All of your bike crashes (and mine) are exactly same.😂
Oftentimes whilst archaic English, is mainly a creeping Americanism which I hear a lot and which I find annoying.*
See, the thing with ‘Americanisms’ is that they’re sometimes old English dating back to the 16-17th centuries that the early English settlers took with them and kept, whereas we adopted spellings from France, Germany and other cultures.
*Americans, and Canadians, get annoyed at ‘Englishisms’ that start creeping into their cultures. Get over yourself.
Oftentimes whilst archaic English, is mainly a creeping Americanism which I hear a lot and which I find annoying.*
See, the thing with ‘Americanisms’ is that they’re sometimes old English dating back to the 16-17th centuries that the early English settlers took with them and kept, whereas we adopted spellings from France, Germany and other cultures.

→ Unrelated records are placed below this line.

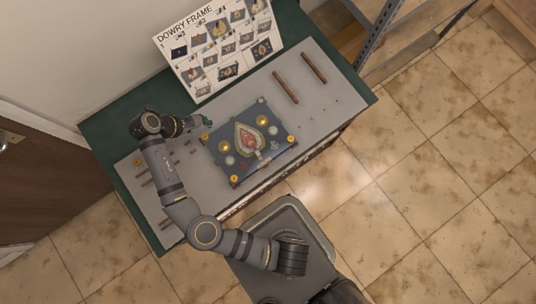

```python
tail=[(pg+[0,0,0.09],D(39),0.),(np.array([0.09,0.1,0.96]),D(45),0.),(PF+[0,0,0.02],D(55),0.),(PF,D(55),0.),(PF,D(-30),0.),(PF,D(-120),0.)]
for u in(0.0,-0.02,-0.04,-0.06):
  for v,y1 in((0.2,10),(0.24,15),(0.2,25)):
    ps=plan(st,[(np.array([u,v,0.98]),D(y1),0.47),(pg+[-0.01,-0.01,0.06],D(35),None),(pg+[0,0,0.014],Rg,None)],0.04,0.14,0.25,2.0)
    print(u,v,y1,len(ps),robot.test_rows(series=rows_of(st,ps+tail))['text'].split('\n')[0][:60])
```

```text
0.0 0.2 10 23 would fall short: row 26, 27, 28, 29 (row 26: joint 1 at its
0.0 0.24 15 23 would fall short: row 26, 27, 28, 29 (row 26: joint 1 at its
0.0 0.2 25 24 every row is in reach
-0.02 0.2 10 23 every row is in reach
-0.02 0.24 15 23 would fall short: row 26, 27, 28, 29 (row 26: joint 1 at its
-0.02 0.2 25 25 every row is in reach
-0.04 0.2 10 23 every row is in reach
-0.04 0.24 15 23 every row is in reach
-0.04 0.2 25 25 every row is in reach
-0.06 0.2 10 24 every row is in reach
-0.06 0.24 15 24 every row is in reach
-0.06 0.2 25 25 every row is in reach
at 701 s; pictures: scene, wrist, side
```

*Americans, and Canadians, get annoyed at ‘Englishisms’ that start creeping into their cultures. Get over yourself.
Pretty much this.
Similarly with referring to wheels as "hoops". No you absolute cretin, a hoop is a circle like a basketball hoop or a child's toy, you could even refer to a rim as a hoop (although you'd still sound like a ****). Once you put a hub in the middle and connect it all up with spokes, it ceases to be a hoop and it becomes... a WHEEL.
Similarly referring to tyres as 'corners', for example "These Goodyears were £80 a corner."
^^^for sure, but does that mean I shouldn't find re-imported Americanisms annoying? On which in relation to
No, it's "in your cinema on January the fourteenth" you plonkers
I'd meant to say just call it 1/14 meaning this ironically because I find US date formats similarly annoying (ala ninth of November? Either way messed it up).
That's regardless of whether or not we were doing the same in Anglo-Saxon times.
I think you mean "irregardlessfully".
The next phrase to annoy me will be "Happy New Year!"
Fair enough a couple of times, maybe when you go back to work and see your colleagues again after the Christmas break. But when people are still saying it in late January... Then it can get in the bin.
The next phrase to annoy me will be "Happy New Year!"
Fair enough a couple of times, maybe when you go back to work and see your colleagues again after the Christmas break. But when people are still saying it in late January... Then it can get in the bin.
Happy New Year! 🙂
Happy New Year!
Happy New Year!
Merry Christmas !
(oh, and "xmas")
Bonnie. When it prefixes the word Scotland.
See, the thing with ‘Americanisms’ is that they’re sometimes old English dating back to the 16-17th centuries that the early English settlers took with them and kept, whereas we adopted spellings from France, Germany and other cultures.
Why are you misattributing a four month old post? What I actually said was:
Really? I've only ever heard it used by Americans. I find it entirely unobjectionable.